Under the mold of PRI domination—unchanged under the PRI-PAN regime —there was freedom of opinion, but not of public expression. This requires conditions of possibility that were severely restricted during that very long period. Certainly, La Jornada was and has been an exception, made possible during the years of nascent neoliberalism by the conjunction of diverse currents, some of which ended up in the clutches of Carlos Salinas. Many academic minds who formed a notable plurality, especially after 1968, were abducted by neoliberalism.
Morena cannot work for political pluralism in governance, but rather favor citizens with a genuine vocation for public service, those at the bottom, and cadres who effectively operate under the 4T program.
In the field of political organization, a nascent pluralism grew after ’68 thanks to the struggles of the left. Much of this gain suffered visible setbacks: it either ended up in the clutches of neoliberalism (PRD and others) or was prevented from prospering by PRI-PANism .
Regarding access to the governance of state institutions, we lived through the PRI government for nearly a century: that says it all. The PRI-PAN government was a period of that century, with increasing levels of rampant corruption. The PRI, the PAN, and the PRD, the main avenues of access to the governance of state institutions, turned their members into loyal soldiers of neoliberal corruption. There are always those who can protest and say that they weren’t the same as the vast majority; that there was no other space for public service. Let’s grant it: even if one swallow appears…
All this is relevant because some right-wing parties have recently been demanding plurality in this or that institution. It will always be necessary to keep in mind what plurality existed under the PRI and PAN regime.
Under the Morena government, the right, like everyone else, enjoys a freedom of opinion they’ve never known before. They analyze, opine, shout, insult, slander—and no one restricts them at all. And when it comes to freedom of expression, the right owns virtually all traditional media outlets—press and television—very recently counterbalanced by left-wing voices on social media and, to a lesser extent, on public television. This hasn’t meant exclusivity.

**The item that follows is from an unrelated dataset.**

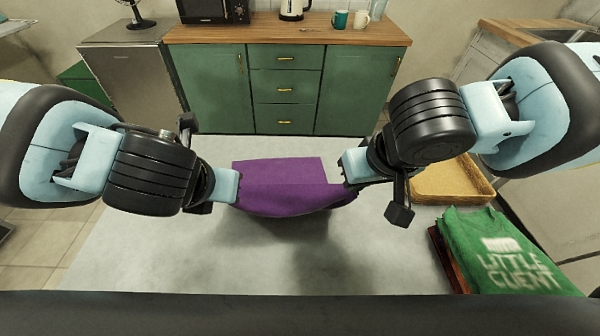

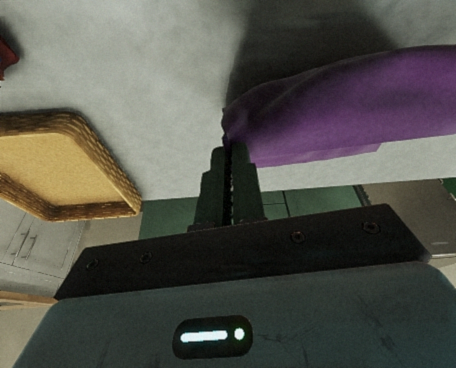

Regarding access to state institutions, as at all times and in all parts of the world, a status is established that represents a correlation of political forces. It is not surprising that Morena predominates today; this political force won the seats with citizen votes, with a political program favorable to those excluded by the PRI-PAN regime . A correlation of forces is present throughout the state, and a particular one in each public state institution. Plurality in this space is not a right, but a consequence of political struggle.

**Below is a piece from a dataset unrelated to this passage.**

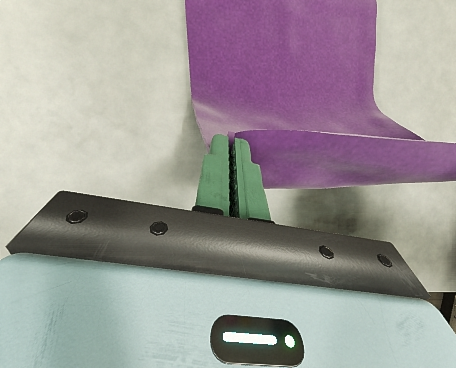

Morena, as we know, is not a politically and ideologically homogeneous organization. Within it, there are right-wing, center-left, and left-wing elements. Thus, in every state public institution, there is a correlation of formally Morena-supporting forces, combined with other, less visible but equally active, non-Morena forces. Morena must combat this plurality: this party must prevent the right-wing scheming from weakening its popular political program.
Regarding the governance of state public institutions, Morena cannot desire or work for political pluralism, in the aforementioned sense, but rather favor citizens with a genuine vocation for public service, in favor of those at the bottom, or in favor of the cadres who effectively operate state institutions under the 4T program.
It seems clear that this has not yet occurred to the extent necessary to seriously rectify income distribution and build a new standard of living for those at the bottom, one where there is food, housing, education, and healthcare, appropriate for a truly human life. In their time, the PRI and PRIAN dominated the government and did what they did in support of the neoliberal project and the interests of those at the top. That fate is buried.
Every state public institution must be evaluated in light of the criteria derived from the 4T program. In cases where things aren’t going as they should, attention must be paid to the balance of power that governs it and correct it.